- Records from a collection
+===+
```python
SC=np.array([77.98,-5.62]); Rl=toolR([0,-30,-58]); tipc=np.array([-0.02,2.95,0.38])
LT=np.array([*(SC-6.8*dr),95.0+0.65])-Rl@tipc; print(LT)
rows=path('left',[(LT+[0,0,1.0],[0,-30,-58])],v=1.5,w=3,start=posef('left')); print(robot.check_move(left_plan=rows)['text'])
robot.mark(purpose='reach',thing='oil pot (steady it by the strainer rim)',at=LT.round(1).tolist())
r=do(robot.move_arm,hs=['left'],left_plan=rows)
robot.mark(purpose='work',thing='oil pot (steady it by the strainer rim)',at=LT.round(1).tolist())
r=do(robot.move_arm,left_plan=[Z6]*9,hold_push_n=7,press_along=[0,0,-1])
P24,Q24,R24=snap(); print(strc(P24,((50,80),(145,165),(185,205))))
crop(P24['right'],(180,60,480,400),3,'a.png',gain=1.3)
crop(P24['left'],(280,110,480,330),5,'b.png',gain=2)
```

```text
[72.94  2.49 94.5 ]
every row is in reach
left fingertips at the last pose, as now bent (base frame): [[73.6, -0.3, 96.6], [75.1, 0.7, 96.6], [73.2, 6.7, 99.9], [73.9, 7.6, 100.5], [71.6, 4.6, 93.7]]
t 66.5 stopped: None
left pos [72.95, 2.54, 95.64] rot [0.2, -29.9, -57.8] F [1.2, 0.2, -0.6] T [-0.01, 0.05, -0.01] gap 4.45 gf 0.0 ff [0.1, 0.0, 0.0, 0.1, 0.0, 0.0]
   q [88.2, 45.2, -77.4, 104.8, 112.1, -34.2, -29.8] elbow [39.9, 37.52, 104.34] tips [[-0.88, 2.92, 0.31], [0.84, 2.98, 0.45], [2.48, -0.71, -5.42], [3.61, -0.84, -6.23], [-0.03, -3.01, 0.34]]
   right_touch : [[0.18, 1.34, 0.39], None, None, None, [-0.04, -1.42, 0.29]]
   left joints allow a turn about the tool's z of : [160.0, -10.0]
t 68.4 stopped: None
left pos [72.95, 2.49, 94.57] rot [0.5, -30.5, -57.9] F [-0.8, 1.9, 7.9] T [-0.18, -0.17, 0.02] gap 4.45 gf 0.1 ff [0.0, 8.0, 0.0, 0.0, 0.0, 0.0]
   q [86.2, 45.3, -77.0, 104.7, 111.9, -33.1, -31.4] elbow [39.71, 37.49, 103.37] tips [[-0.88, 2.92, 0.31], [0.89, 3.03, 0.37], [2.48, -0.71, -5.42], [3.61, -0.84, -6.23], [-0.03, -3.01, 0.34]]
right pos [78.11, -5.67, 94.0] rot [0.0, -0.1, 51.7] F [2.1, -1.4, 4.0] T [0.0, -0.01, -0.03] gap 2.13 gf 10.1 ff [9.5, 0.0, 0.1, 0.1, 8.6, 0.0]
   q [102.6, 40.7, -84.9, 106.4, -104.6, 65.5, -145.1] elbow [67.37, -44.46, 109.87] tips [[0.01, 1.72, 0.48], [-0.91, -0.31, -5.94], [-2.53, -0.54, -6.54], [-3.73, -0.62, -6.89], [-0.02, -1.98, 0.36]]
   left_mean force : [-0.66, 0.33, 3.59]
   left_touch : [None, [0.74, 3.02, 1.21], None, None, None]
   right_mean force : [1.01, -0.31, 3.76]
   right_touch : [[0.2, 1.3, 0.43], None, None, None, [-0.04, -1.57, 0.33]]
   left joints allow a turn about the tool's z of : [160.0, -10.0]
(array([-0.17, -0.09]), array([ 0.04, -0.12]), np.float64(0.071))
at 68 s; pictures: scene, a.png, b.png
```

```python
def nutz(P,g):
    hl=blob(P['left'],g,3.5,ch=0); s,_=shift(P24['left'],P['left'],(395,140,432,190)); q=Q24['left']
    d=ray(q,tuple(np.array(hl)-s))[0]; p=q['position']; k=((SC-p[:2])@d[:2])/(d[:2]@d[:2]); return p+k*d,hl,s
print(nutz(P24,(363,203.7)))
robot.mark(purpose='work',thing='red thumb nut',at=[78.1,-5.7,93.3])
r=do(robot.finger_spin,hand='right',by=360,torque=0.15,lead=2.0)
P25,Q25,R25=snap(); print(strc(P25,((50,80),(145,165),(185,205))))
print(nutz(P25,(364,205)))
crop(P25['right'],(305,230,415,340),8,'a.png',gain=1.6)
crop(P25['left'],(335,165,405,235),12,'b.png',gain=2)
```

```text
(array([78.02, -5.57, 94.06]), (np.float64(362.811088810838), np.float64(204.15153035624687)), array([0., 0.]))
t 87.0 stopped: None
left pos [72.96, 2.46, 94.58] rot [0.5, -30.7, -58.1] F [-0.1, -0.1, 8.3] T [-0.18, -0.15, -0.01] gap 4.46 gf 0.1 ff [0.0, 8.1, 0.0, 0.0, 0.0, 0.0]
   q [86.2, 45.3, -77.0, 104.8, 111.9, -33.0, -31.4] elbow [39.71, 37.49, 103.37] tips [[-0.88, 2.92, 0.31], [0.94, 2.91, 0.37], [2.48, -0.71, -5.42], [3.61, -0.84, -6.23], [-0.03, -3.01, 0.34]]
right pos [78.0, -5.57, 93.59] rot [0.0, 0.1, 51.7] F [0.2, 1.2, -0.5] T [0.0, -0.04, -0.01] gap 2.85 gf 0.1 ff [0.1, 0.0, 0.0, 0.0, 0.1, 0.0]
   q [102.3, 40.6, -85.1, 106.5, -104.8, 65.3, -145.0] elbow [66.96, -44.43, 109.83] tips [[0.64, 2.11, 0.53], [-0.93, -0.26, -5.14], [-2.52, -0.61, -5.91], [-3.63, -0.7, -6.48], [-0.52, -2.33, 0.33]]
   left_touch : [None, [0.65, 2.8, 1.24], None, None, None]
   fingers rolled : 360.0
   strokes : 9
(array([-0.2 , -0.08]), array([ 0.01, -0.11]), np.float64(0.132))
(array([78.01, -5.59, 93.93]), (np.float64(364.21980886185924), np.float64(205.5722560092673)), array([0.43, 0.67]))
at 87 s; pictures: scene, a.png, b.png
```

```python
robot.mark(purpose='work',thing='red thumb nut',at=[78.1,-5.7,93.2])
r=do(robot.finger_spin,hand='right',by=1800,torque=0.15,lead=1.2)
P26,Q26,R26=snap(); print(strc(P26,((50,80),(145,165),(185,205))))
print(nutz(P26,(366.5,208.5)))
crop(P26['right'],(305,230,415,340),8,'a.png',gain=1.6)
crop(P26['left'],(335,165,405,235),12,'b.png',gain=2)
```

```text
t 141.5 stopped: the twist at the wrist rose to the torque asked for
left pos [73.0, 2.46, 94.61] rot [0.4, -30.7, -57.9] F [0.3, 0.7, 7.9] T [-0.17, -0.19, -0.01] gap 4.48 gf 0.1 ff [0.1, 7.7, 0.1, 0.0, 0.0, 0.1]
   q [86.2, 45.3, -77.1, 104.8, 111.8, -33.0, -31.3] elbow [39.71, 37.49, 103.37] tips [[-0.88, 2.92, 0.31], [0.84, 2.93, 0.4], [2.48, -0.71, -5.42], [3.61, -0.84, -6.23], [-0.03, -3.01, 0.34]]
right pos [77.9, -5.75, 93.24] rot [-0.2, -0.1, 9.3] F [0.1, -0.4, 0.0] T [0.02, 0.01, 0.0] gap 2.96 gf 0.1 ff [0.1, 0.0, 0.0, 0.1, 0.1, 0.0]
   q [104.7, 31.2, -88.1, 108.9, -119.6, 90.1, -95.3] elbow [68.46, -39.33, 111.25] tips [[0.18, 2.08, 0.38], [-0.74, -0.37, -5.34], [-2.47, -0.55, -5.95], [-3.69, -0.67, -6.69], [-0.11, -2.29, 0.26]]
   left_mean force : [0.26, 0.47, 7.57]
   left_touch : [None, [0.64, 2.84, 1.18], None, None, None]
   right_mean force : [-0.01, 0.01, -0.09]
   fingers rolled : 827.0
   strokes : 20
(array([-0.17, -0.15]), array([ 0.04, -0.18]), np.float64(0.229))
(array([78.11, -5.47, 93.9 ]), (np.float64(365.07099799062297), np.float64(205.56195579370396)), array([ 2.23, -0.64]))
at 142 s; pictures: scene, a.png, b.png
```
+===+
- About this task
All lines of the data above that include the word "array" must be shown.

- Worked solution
SC=np.array([77.98,-5.62]); Rl=toolR([0,-30,-58]); tipc=np.array([-0.02,2.95,0.38])
LT=np.array([*(SC-6.8*dr),95.0+0.65])-Rl@tipc; print(LT)
(array([-0.17, -0.09]), array([ 0.04, -0.12]), np.float64(0.071))
    d=ray(q,tuple(np.array(hl)-s))[0]; p=q['position']; k=((SC-p[:2])@d[:2])/(d[:2]@d[:2]); return p+k*d,hl,s
(array([78.02, -5.57, 94.06]), (np.float64(362.811088810838), np.float64(204.15153035624687)), array([0., 0.]))
(array([-0.2 , -0.08]), array([ 0.01, -0.11]), np.float64(0.132))
(array([78.01, -5.59, 93.93]), (np.float64(364.21980886185924), np.float64(205.5722560092673)), array([0.43, 0.67]))
(array([-0.17, -0.15]), array([ 0.04, -0.18]), np.float64(0.229))
(array([78.11, -5.47, 93.9 ]), (np.float64(365.07099799062297), np.float64(205.56195579370396)), array([ 2.23, -0.64]))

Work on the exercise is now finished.